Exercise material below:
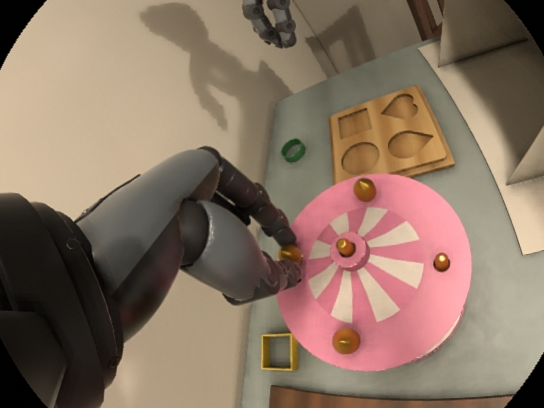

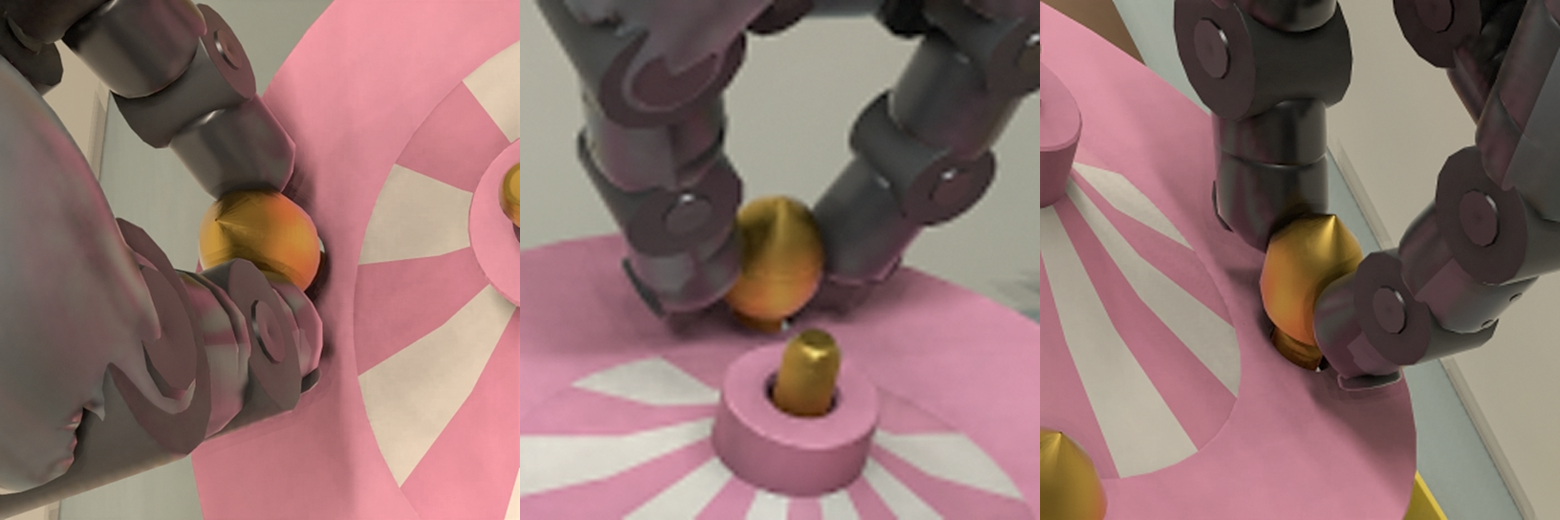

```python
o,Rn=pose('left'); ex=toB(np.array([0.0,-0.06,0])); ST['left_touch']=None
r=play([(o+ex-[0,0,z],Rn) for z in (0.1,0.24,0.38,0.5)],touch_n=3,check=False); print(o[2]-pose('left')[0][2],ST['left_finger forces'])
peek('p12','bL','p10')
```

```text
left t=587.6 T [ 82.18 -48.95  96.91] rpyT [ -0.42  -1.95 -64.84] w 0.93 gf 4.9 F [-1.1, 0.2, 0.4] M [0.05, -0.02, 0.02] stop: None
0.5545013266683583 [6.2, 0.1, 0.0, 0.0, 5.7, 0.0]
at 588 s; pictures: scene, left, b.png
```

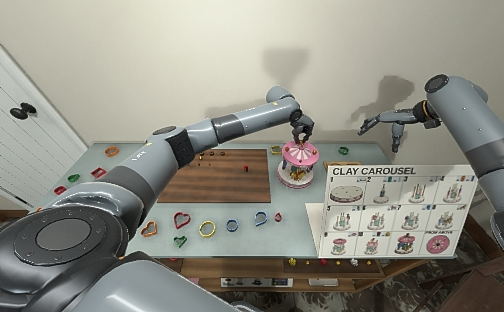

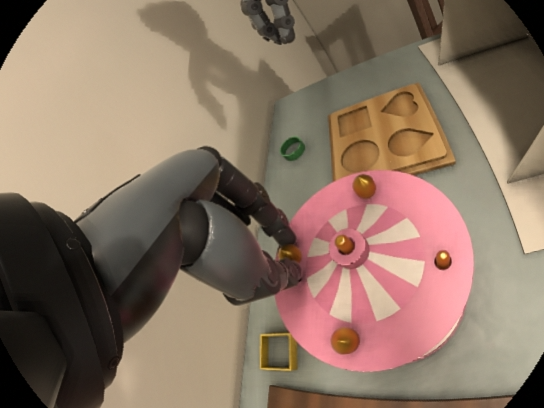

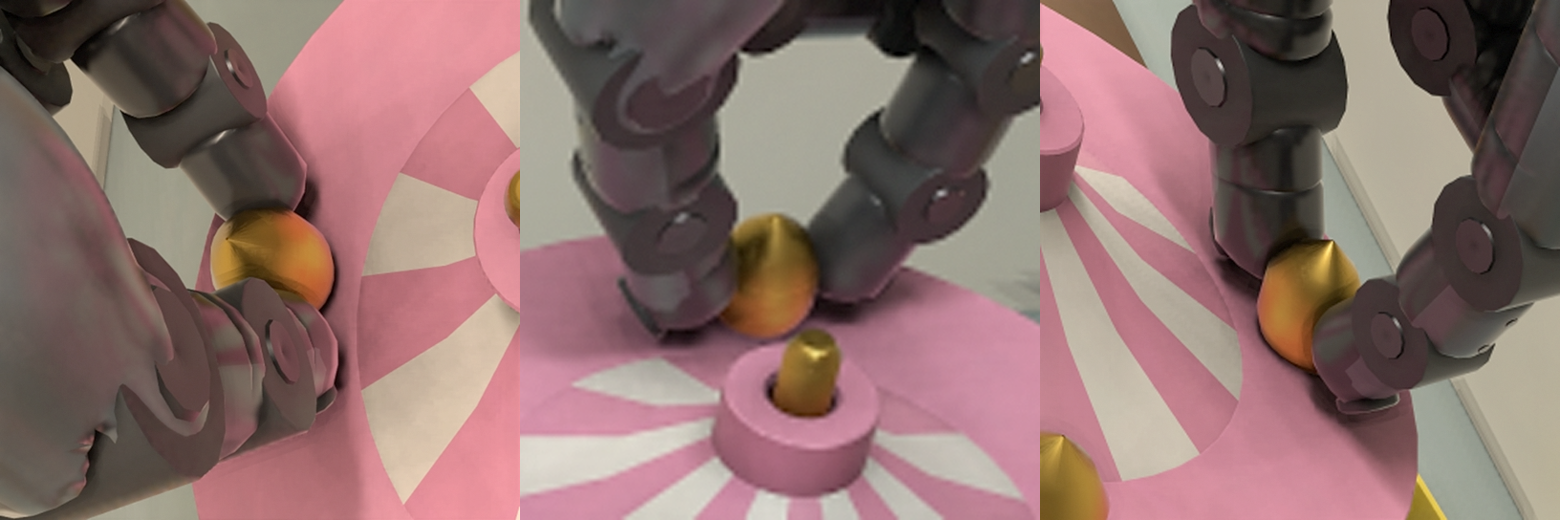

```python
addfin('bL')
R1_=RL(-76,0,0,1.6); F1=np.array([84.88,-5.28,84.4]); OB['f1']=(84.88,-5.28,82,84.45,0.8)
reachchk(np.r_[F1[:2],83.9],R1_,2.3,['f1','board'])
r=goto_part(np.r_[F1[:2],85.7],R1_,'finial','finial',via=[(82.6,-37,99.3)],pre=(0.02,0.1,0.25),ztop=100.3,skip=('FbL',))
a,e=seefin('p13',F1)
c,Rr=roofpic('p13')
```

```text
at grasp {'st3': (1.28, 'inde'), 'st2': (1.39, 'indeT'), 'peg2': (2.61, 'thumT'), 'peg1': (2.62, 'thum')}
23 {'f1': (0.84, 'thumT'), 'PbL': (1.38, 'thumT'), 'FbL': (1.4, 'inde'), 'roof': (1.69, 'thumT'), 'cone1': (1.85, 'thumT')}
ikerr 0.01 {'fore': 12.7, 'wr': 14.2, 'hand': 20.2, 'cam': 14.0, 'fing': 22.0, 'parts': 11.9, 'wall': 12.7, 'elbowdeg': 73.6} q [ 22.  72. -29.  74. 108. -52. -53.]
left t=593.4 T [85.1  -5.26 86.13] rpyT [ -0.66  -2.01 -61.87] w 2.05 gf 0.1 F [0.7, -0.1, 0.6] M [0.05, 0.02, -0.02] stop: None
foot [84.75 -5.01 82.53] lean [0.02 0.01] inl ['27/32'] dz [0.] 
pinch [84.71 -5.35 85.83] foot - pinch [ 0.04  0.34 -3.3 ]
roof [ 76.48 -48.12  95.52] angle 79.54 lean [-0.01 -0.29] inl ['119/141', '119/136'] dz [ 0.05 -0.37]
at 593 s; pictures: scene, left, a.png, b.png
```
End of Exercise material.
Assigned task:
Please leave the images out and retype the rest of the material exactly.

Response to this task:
```python
o,Rn=pose('left'); ex=toB(np.array([0.0,-0.06,0])); ST['left_touch']=None
r=play([(o+ex-[0,0,z],Rn) for z in (0.1,0.24,0.38,0.5)],touch_n=3,check=False); print(o[2]-pose('left')[0][2],ST['left_finger forces'])
peek('p12','bL','p10')
```

```text
left t=587.6 T [ 82.18 -48.95  96.91] rpyT [ -0.42  -1.95 -64.84] w 0.93 gf 4.9 F [-1.1, 0.2, 0.4] M [0.05, -0.02, 0.02] stop: None
0.5545013266683583 [6.2, 0.1, 0.0, 0.0, 5.7, 0.0]
at 588 s; pictures: scene, left, b.png
```




```python
addfin('bL')
R1_=RL(-76,0,0,1.6); F1=np.array([84.88,-5.28,84.4]); OB['f1']=(84.88,-5.28,82,84.45,0.8)
reachchk(np.r_[F1[:2],83.9],R1_,2.3,['f1','board'])
r=goto_part(np.r_[F1[:2],85.7],R1_,'finial','finial',via=[(82.6,-37,99.3)],pre=(0.02,0.1,0.25),ztop=100.3,skip=('FbL',))
a,e=seefin('p13',F1)
c,Rr=roofpic('p13')
```

```text
at grasp {'st3': (1.28, 'inde'), 'st2': (1.39, 'indeT'), 'peg2': (2.61, 'thumT'), 'peg1': (2.62, 'thum')}
23 {'f1': (0.84, 'thumT'), 'PbL': (1.38, 'thumT'), 'FbL': (1.4, 'inde'), 'roof': (1.69, 'thumT'), 'cone1': (1.85, 'thumT')}
ikerr 0.01 {'fore': 12.7, 'wr': 14.2, 'hand': 20.2, 'cam': 14.0, 'fing': 22.0, 'parts': 11.9, 'wall': 12.7, 'elbowdeg': 73.6} q [ 22.  72. -29.  74. 108. -52. -53.]
left t=593.4 T [85.1  -5.26 86.13] rpyT [ -0.66  -2.01 -61.87] w 2.05 gf 0.1 F [0.7, -0.1, 0.6] M [0.05, 0.02, -0.02] stop: None
foot [84.75 -5.01 82.53] lean [0.02 0.01] inl ['27/32'] dz [0.] 
pinch [84.71 -5.35 85.83] foot - pinch [ 0.04  0.34 -3.3 ]
roof [ 76.48 -48.12  95.52] angle 79.54 lean [-0.01 -0.29] inl ['119/141', '119/136'] dz [ 0.05 -0.37]
at 593 s; pictures: scene, left, a.png, b.png
```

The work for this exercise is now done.